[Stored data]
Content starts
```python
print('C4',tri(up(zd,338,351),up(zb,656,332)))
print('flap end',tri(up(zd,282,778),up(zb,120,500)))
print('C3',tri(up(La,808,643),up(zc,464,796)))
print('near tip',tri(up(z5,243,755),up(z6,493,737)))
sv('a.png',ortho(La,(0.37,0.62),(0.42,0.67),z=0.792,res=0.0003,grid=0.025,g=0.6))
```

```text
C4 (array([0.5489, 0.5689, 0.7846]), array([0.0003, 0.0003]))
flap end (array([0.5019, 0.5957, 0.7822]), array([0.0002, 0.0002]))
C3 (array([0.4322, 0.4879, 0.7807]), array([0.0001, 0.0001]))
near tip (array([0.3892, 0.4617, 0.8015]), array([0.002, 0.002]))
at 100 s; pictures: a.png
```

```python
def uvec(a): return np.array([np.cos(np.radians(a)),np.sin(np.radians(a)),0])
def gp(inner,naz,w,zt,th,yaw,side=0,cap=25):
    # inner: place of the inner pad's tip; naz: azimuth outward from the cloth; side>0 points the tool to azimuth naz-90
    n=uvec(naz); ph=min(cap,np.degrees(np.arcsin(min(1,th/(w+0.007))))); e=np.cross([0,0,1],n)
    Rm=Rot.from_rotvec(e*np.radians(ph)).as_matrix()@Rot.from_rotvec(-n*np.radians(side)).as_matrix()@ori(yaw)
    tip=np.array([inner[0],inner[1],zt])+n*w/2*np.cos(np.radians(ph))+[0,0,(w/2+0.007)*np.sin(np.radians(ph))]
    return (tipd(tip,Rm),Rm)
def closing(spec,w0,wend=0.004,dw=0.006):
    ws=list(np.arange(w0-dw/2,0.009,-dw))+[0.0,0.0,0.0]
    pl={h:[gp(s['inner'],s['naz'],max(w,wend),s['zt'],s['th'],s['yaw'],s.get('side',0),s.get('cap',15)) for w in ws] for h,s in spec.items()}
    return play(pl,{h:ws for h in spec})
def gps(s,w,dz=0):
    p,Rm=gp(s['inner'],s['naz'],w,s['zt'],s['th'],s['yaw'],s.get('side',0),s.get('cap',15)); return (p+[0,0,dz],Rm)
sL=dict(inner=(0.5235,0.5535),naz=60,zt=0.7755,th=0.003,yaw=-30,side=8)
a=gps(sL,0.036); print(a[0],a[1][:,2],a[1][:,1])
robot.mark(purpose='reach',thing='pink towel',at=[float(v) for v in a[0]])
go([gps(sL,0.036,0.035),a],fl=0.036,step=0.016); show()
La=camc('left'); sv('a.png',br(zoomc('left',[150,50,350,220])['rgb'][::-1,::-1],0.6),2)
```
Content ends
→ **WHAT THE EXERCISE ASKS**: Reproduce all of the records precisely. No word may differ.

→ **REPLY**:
```python
print('C4',tri(up(zd,338,351),up(zb,656,332)))
print('flap end',tri(up(zd,282,778),up(zb,120,500)))
print('C3',tri(up(La,808,643),up(zc,464,796)))
print('near tip',tri(up(z5,243,755),up(z6,493,737)))
sv('a.png',ortho(La,(0.37,0.62),(0.42,0.67),z=0.792,res=0.0003,grid=0.025,g=0.6))
```

```text
C4 (array([0.5489, 0.5689, 0.7846]), array([0.0003, 0.0003]))
flap end (array([0.5019, 0.5957, 0.7822]), array([0.0002, 0.0002]))
C3 (array([0.4322, 0.4879, 0.7807]), array([0.0001, 0.0001]))
near tip (array([0.3892, 0.4617, 0.8015]), array([0.002, 0.002]))
at 100 s; pictures: a.png
```

```python
def uvec(a): return np.array([np.cos(np.radians(a)),np.sin(np.radians(a)),0])
def gp(inner,naz,w,zt,th,yaw,side=0,cap=25):
    # inner: place of the inner pad's tip; naz: azimuth outward from the cloth; side>0 points the tool to azimuth naz-90
    n=uvec(naz); ph=min(cap,np.degrees(np.arcsin(min(1,th/(w+0.007))))); e=np.cross([0,0,1],n)
    Rm=Rot.from_rotvec(e*np.radians(ph)).as_matrix()@Rot.from_rotvec(-n*np.radians(side)).as_matrix()@ori(yaw)
    tip=np.array([inner[0],inner[1],zt])+n*w/2*np.cos(np.radians(ph))+[0,0,(w/2+0.007)*np.sin(np.radians(ph))]
    return (tipd(tip,Rm),Rm)
def closing(spec,w0,wend=0.004,dw=0.006):
    ws=list(np.arange(w0-dw/2,0.009,-dw))+[0.0,0.0,0.0]
    pl={h:[gp(s['inner'],s['naz'],max(w,wend),s['zt'],s['th'],s['yaw'],s.get('side',0),s.get('cap',15)) for w in ws] for h,s in spec.items()}
    return play(pl,{h:ws for h in spec})
def gps(s,w,dz=0):
    p,Rm=gp(s['inner'],s['naz'],w,s['zt'],s['th'],s['yaw'],s.get('side',0),s.get('cap',15)); return (p+[0,0,dz],Rm)
sL=dict(inner=(0.5235,0.5535),naz=60,zt=0.7755,th=0.003,yaw=-30,side=8)
a=gps(sL,0.036); print(a[0],a[1][:,2],a[1][:,1])
robot.mark(purpose='reach',thing='pink towel',at=[float(v) for v in a[0]])
go([gps(sL,0.036,0.035),a],fl=0.036,step=0.016); show()
La=camc('left'); sv('a.png',br(zoomc('left',[150,50,350,220])['rgb'][::-1,::-1],0.6),2)
```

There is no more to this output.